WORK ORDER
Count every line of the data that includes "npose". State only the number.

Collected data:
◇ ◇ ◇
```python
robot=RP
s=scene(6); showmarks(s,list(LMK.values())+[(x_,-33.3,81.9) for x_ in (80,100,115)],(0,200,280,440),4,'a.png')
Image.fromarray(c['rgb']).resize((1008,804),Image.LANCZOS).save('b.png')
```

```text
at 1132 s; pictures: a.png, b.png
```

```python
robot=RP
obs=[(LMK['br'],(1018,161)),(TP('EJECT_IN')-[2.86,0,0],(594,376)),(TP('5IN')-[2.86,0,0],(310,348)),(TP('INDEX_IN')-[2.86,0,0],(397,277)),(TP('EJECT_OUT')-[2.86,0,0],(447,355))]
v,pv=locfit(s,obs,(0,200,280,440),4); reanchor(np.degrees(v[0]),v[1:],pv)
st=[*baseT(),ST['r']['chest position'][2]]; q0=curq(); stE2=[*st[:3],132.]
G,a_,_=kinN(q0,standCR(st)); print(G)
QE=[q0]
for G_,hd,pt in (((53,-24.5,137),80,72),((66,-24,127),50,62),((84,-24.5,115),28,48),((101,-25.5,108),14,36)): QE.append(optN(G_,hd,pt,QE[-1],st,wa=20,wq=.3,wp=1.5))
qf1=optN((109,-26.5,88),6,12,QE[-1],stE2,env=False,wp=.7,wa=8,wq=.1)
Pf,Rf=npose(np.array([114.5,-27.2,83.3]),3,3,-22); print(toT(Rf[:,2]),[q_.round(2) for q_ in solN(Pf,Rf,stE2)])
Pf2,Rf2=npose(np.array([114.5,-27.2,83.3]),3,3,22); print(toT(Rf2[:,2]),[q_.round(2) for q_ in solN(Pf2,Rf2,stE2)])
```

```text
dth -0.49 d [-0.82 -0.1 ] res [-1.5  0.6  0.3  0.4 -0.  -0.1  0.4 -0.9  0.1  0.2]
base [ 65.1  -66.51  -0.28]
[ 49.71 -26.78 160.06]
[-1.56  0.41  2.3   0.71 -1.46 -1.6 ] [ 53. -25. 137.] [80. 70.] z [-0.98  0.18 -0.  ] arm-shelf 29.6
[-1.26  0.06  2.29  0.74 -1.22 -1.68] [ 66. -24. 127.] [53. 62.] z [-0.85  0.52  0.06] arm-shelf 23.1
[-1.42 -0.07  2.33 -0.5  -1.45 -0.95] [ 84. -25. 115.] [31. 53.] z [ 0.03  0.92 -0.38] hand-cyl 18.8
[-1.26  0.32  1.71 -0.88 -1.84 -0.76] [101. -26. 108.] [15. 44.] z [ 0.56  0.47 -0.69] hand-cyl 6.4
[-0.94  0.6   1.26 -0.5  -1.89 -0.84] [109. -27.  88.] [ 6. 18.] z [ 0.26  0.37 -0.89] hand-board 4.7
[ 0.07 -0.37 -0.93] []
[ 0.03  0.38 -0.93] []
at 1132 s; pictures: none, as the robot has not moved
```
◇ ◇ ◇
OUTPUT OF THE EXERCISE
2